SDGsや食品ロスの削減に関心が高まる中、「アップサイクル」という言葉を目にする機会が増えています。本来捨てられてしまうはずだったものを加工して、新たな価値あるものへと生まれ変わらせる「アップサイクル」ですが、そもそもリサイクルやリユースとはどう違うのでしょうか?この記事では、アップサイクルという言葉の意味や話題となっているその背景から、食品業界における実際の事例まで、アップサイクルの食品業界での主なポイントをおさえました。

アップサイクルとは

アップサイクルとは、本来捨てられてしまうようなものを加工して、新たな価値あるものへと生まれ変わらせること。特に食品を使ったアップサイクルについては、アップサイクルフード、アップサイクル食品と言われることもあります。ここでは、アップサイクルという言葉のそもそもの意味と由来について、深掘りしていきます。

リサイクル・リユースとの違い

持続可能な循環型社会を目指し、リサイクルやリユースが活発化しています。リユースは、使用済みの製品やその部品などを捨てずに、繰り返し長く使うことで、これに対しリサイクルは、ある製品を別の製品の原料にして別の製品を生み出すことを意味します。
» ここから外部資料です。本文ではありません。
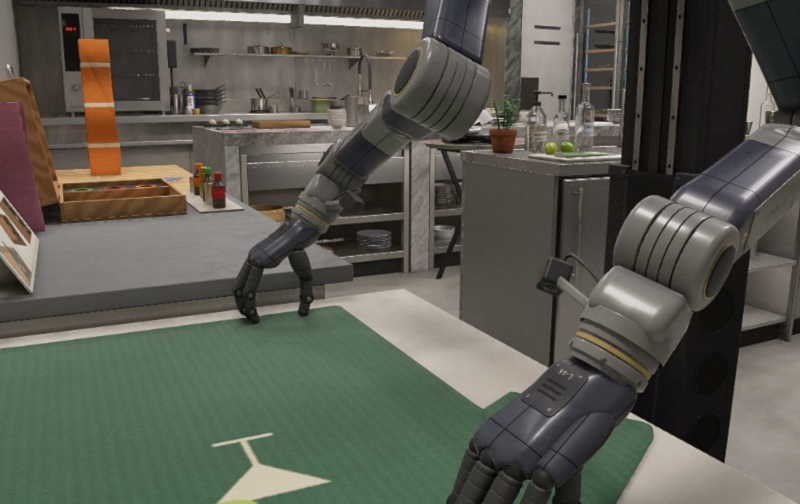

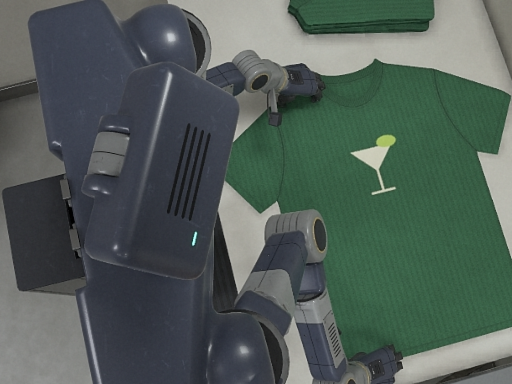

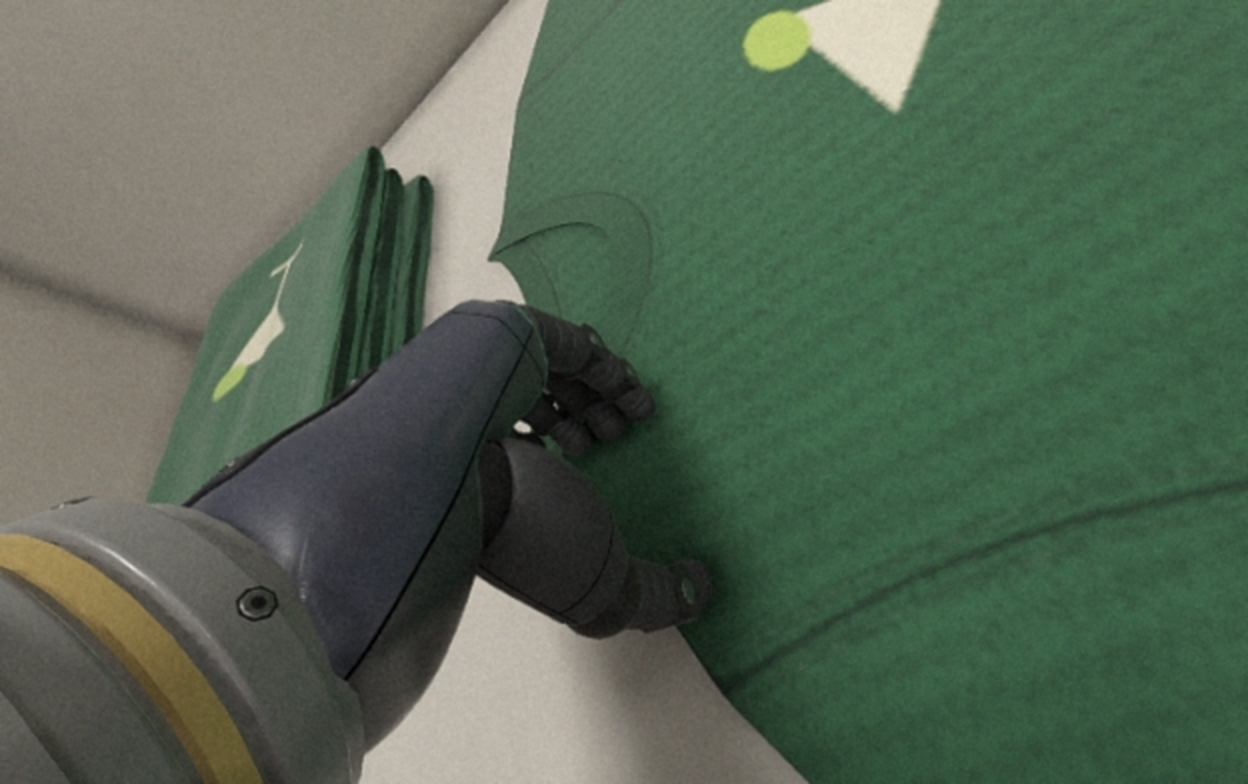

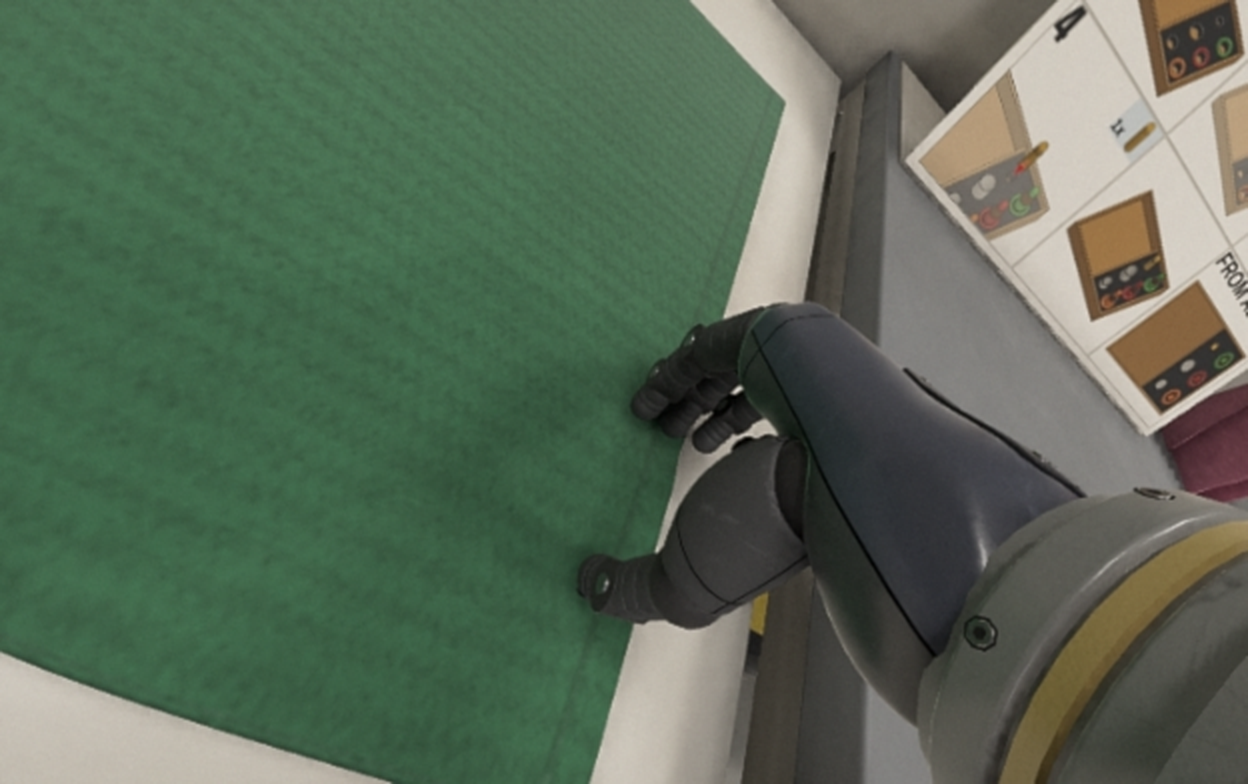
リサイクルでは、古紙が再生紙になるように、どちらかと言えば価値の低い製品に変換されるケースが大半です。古いタオルやシャツを雑巾として再利用するのも同様で、これらは「ダウンサイクル」と呼ばれます。これに対し、産業から出る副産物や廃棄物などを新たな価値を持った製品に生まれ変わらせるのがアップサイクルです。「創造的再利用」とも呼ばれるアップサイクルは、これまではアートやファッション、インテリアの分野が主でしたが、今や食品の分野にもこのアップサイクルの波が来ています。

食品のアップサイクルの流れはアメリカから

アメリカでは、コーヒーの果実の皮を原料にした紅茶飲料や、ビール醸造の際に出る穀物廃棄物を原料としたプロテインバーなど、食品廃棄物を活用したアップサイクル食品への関心が高まっています。

米国企業を中心に70社ほどが参加して設立された業界団体「アップサイクル食品協会」(本部=コロラド州デンバー)は、こうしたアップサイクルの市場拡大を受け、2020年5月にアップサイクル食品の定義を定めました。「本来は人間の食用とならなかった食材を使用して、検証可能なサプライチェーンにより調達・生産され、環境に良い影響をもたらす食品」ということで、実際に食品廃棄物の削減につながるものだけを「アップサイクル食品」と定義しました。これには、アップサイクル食品という言葉の持つ良いイメージだけを利用して売り込む偽物との差別化を図り、フードロスを削減し持続可能な社会を実現したいという強い意図が感じられます。

世界では100兆円超す期待のマーケット

食品廃棄物による世界経済のロスは年間で100兆円を超えるという試算もあります。アップサイクル食品への取り組みにより、この膨大な経済損失を削減できる可能性があるのです。
日本には昔から「もったいない」という言葉がある通り、廃棄物削減の意識は比較的高いと言えるでしょう。しかし米国は廃棄物に寛容な風潮があり、供給された食料のうち3〜4割がロスとなっているとも言われているのです。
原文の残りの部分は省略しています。